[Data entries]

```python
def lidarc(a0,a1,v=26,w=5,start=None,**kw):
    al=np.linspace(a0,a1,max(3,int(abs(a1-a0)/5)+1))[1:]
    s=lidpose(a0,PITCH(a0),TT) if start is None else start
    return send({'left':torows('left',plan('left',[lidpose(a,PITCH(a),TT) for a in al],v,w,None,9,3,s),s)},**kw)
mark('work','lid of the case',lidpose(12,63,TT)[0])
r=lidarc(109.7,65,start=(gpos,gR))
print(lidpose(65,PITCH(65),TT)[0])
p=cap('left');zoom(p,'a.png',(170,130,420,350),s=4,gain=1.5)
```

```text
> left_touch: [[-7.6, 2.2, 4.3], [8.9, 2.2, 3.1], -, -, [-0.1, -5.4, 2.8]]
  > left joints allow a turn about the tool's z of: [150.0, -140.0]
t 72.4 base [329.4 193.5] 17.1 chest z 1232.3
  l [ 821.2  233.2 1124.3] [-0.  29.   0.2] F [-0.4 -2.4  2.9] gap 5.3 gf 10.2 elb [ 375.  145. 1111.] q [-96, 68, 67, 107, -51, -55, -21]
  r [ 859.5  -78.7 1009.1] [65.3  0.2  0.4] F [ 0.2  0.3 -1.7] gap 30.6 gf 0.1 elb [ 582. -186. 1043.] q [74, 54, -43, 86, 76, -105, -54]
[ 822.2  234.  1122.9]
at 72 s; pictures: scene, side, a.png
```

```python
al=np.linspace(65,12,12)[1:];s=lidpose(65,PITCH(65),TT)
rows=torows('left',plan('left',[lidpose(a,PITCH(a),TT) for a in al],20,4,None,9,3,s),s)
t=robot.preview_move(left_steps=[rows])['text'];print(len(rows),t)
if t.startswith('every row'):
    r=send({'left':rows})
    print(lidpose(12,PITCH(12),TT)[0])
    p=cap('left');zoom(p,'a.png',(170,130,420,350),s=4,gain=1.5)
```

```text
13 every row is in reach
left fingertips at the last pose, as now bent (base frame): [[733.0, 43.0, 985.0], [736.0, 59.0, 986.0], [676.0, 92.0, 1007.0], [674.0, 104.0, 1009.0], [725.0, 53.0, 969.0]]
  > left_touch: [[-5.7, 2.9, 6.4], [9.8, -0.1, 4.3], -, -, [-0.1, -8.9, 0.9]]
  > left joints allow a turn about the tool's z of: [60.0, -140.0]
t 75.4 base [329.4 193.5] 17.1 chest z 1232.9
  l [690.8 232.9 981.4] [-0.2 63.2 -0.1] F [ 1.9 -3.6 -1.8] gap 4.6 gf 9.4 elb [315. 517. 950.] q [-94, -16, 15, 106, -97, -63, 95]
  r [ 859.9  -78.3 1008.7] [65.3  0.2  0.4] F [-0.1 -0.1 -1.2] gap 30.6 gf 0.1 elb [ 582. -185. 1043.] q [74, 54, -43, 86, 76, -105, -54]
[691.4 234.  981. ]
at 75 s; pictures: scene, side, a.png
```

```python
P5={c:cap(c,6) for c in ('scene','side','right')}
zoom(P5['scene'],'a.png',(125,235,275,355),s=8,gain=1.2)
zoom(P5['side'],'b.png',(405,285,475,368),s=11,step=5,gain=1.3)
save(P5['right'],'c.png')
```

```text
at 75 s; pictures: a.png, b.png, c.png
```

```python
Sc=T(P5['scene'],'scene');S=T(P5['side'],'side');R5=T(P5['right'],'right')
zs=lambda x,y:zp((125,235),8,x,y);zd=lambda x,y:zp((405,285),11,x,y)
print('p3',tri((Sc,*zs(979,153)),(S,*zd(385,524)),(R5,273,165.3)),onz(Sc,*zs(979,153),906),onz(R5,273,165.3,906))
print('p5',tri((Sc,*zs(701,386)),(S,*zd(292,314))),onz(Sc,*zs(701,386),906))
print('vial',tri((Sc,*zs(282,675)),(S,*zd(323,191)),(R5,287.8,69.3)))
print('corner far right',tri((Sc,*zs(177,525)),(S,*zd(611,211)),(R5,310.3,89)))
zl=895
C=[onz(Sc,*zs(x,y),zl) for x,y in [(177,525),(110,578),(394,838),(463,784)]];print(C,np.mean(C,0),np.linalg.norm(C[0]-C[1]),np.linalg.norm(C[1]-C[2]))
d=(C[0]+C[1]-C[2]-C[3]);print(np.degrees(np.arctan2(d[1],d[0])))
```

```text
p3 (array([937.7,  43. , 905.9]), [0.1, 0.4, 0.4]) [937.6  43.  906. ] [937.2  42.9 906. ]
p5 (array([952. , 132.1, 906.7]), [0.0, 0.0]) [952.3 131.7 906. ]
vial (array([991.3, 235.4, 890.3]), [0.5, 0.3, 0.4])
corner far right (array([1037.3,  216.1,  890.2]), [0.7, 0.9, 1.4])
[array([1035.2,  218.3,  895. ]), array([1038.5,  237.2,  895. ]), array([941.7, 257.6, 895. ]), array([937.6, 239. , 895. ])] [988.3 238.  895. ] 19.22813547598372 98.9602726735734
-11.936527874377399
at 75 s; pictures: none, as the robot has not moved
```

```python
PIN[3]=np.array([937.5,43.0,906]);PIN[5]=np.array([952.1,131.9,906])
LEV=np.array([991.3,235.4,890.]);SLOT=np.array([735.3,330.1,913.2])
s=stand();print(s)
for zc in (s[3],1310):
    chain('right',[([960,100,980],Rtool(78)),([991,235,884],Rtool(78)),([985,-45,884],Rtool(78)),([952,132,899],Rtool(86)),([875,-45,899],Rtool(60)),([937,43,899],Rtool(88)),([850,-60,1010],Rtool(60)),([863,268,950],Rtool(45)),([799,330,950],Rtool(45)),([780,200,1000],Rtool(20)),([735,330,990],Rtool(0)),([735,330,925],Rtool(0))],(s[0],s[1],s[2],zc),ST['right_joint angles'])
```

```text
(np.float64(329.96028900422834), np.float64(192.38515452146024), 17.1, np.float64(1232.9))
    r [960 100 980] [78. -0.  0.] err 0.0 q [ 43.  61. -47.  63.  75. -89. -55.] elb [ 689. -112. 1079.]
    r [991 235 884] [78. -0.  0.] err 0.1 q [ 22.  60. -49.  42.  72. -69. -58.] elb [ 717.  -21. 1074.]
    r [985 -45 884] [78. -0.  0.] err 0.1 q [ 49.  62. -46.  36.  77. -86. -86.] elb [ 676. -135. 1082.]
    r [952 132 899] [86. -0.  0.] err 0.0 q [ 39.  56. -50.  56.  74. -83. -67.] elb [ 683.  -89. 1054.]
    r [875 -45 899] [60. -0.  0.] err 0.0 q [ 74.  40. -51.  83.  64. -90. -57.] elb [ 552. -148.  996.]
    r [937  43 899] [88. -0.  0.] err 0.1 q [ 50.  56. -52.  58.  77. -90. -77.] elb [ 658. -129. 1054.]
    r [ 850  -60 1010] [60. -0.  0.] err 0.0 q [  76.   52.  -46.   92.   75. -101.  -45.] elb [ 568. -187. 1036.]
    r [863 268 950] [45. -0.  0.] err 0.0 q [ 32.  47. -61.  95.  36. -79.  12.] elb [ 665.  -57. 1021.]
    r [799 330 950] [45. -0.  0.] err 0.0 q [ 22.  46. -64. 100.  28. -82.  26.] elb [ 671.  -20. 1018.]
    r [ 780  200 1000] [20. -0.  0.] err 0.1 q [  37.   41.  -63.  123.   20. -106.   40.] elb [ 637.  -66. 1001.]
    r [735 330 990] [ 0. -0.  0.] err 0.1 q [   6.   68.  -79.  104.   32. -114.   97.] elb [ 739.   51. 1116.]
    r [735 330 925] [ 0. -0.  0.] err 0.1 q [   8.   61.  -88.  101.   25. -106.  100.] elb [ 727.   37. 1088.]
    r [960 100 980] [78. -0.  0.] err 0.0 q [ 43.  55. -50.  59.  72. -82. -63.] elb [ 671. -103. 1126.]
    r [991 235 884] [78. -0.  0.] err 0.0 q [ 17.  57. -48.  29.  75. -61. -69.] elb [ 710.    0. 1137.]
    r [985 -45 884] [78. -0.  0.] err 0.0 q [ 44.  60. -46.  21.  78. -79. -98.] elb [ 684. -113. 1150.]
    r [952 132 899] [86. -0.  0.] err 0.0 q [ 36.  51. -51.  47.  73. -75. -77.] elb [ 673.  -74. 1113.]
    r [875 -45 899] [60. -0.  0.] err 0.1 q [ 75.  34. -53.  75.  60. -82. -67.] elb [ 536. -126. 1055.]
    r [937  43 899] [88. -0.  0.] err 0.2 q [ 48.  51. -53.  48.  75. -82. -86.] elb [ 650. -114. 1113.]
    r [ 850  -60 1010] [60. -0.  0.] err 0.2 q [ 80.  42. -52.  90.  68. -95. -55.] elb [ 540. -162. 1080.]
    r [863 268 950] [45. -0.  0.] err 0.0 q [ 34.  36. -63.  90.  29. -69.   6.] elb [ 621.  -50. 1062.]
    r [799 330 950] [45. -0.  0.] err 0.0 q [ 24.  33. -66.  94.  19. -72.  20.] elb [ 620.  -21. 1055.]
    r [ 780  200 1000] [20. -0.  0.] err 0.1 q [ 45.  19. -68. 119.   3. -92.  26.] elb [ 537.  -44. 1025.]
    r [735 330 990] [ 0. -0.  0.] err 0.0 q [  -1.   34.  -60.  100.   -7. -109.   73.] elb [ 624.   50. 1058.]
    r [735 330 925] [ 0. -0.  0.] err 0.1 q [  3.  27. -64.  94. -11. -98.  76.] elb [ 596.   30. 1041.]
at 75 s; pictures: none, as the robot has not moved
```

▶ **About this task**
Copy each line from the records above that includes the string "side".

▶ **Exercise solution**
at 72 s; pictures: scene, side, a.png
at 75 s; pictures: scene, side, a.png
P5={c:cap(c,6) for c in ('scene','side','right')}
zoom(P5['side'],'b.png',(405,285,475,368),s=11,step=5,gain=1.3)
Sc=T(P5['scene'],'scene');S=T(P5['side'],'side');R5=T(P5['right'],'right')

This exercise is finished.